Imię i nazwisko Czesław Głowacki
Wiek 24 lata
Imiona rodziców Bronisław i Leokadia
Miejsce zamieszkania obecnie przejściowo Warszawa, ul. Jaworzyńska 7
Zajęcie absolwent gimnazjum
Wyznanie rzymskokatolickie
Karalność niekarany
Stosunek do stron obcy

16 sierpnia 1940 r. zostałem aresztowany w Warszawie przez gestapo pod zarzutem przynależności do organizacji walki podziemnej. 19 września 1940 r. zostałem osadzony w obozie koncentracyjnym Oświęcim I, tzw. Stammlager, w którym przebywałem do 20 czerwca 1943 r.
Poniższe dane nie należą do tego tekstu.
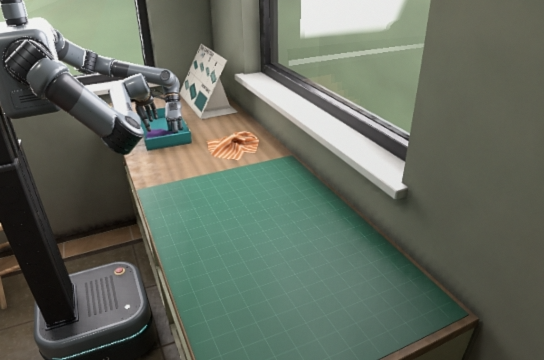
W tym dniu przeniesiony zostałem do obozu koncentracyjnego Oświęcim II – Brzezinka (Birkenau). Tam przebywałem do 29 listopada 1944 r., kiedy to rozpoczęła się ewakuacja obozu oświęcimskiego z powodu postępowania armii sowieckiej. Grupę 2080 Polaków, wśród których znajdowałem się i ja, ewakuowano do Oranienburga, skąd rozdzielano partiami do innych obozów. Mnie skierowano kolejno do Sachsenhausen i Ravensbrück. 28 kwietnia 1945 r. ewakuowano również i nas. W trakcie tej ewakuacji uciekłem i przedostałem się do strefy zajętej przez wojska amerykańskie. 13 czerwca 1945 r. powróciłem do kraju.
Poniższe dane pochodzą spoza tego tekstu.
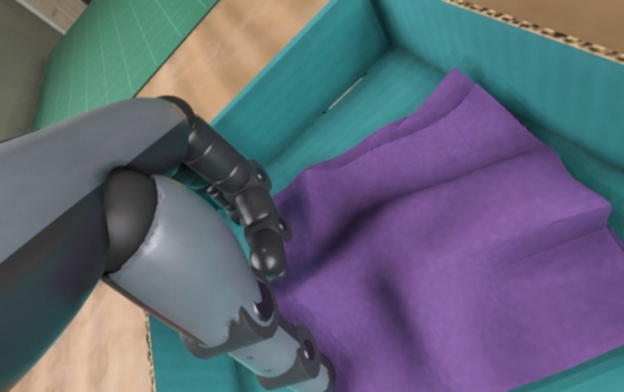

Od 1 listopada 1941 r. do 20 czerwca 1943 r., tj. do momentu przeniesienia mnie z obozu Oświęcim I do obozu Oświęcim II, należałem jako sanitariusz do tzw. Leichenträgerkommando. W tym miejscu muszę wyjaśnić, że należeć do niego mogli tylko sanitariusze. W tym charakterze brałem udział we wszystkich egzekucjach dokonywanych w bloku 11. przez cały wskazany przeze mnie czas. Egzekucje odbywały się codziennie z rzadkimi tylko wyjątkami. Przeciętna dzienna ilość skazańców wahała się w granicach od 15 do 20, z tym jednak, że dość często były to egzekucje o charakterze masowym, które miały miejsce wtedy, gdy do obozu przyjeżdżały nowe transporty. Wtedy przeprowadzano egzekucje całych transportów, przy czym ilość skazańców wynosiła od 150 do mniej więcej 300 osób. Przede wszystkim odbywały się wielkie egzekucje transportów lubelskich, ale i innych transportów, jak np. z Mysłowic.
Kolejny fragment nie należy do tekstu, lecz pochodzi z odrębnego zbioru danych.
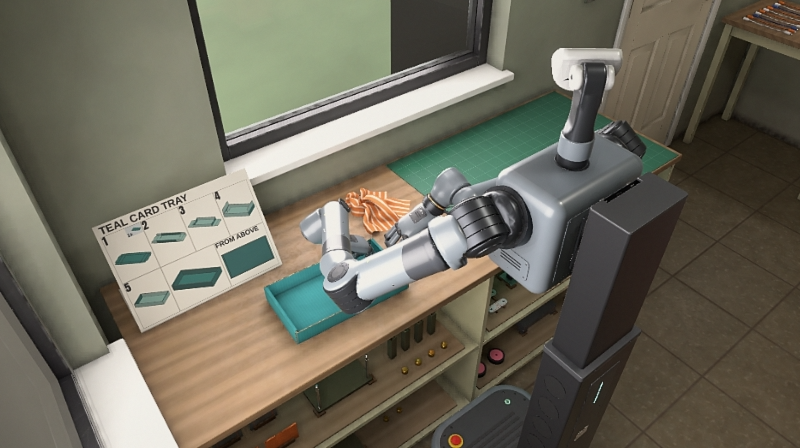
Sposób dokonywania egzekucji był następujący: wszystkich przeznaczonych w danym dniu do egzekucji gromadzono w tzw. Waschraumie, gdzie kazano im się rozbierać i gdzie w licznych, ale nie we wszystkich przypadkach wiązano im ręce. Następnie wyprowadzano po dwóch lub po czterech całkiem nagich skazańców pod „ścianę śmierci”. Zależało to od tego, czy w danym dniu był jeden strzelec, czy dwóch strzelców. Jeden strzelec strzelał bowiem do dwóch. Przy mniejszych egzekucjach było zawsze czterech Leichenträgerów, przy większych ośmiu, a nawet dwunastu. Chodziło bowiem o to, aby natychmiast odnosić zwłoki na noszach, aby nie opóźniać tempa egzekucji. Sprowadzało się to do tego, że przez cały czas trwania egzekucji pracowaliśmy „biegiem”. Samym egzekucjom przypatrywaliśmy się z odległości zaledwie około trzech lub czterech metrów. Skazańców uśmiercano przez rozstrzelanie. Wykonawcami, tj. strzelcami, byli wyłącznie SS-mani, przy czym w codziennych mniej licznych egzekucjach jako strzelcy występowali zawsze: Rapportführer Palicz [Palitzsch], Rapportführer Stibitz [Stiewitz] oraz SS-man Oberscharführer Plagge, natomiast w większych egzekucjach występowali jako strzelcy jeszcze inni SS-mani. Narzędziem mordu był karabinek z tłumikiem, który przy strzale wydawał odgłos zbliżony do głosu strzału z wiatrówki. Sam strzał skierowany był zawsze i bez wyjątku w potylicę i wśród Niemców nazywany był Genickschuss. W momencie strzału wylot lufy karabinka znajdował się w odległości ok. 20 cm od tyłu głowy skazańca. Jeden tylko Palitzsch, znany sadysta, strzelał z przyłożenia. Podkreślam, że strzał w potylicę był zasadą, od której strzelcy niemieccy nie odstępowali.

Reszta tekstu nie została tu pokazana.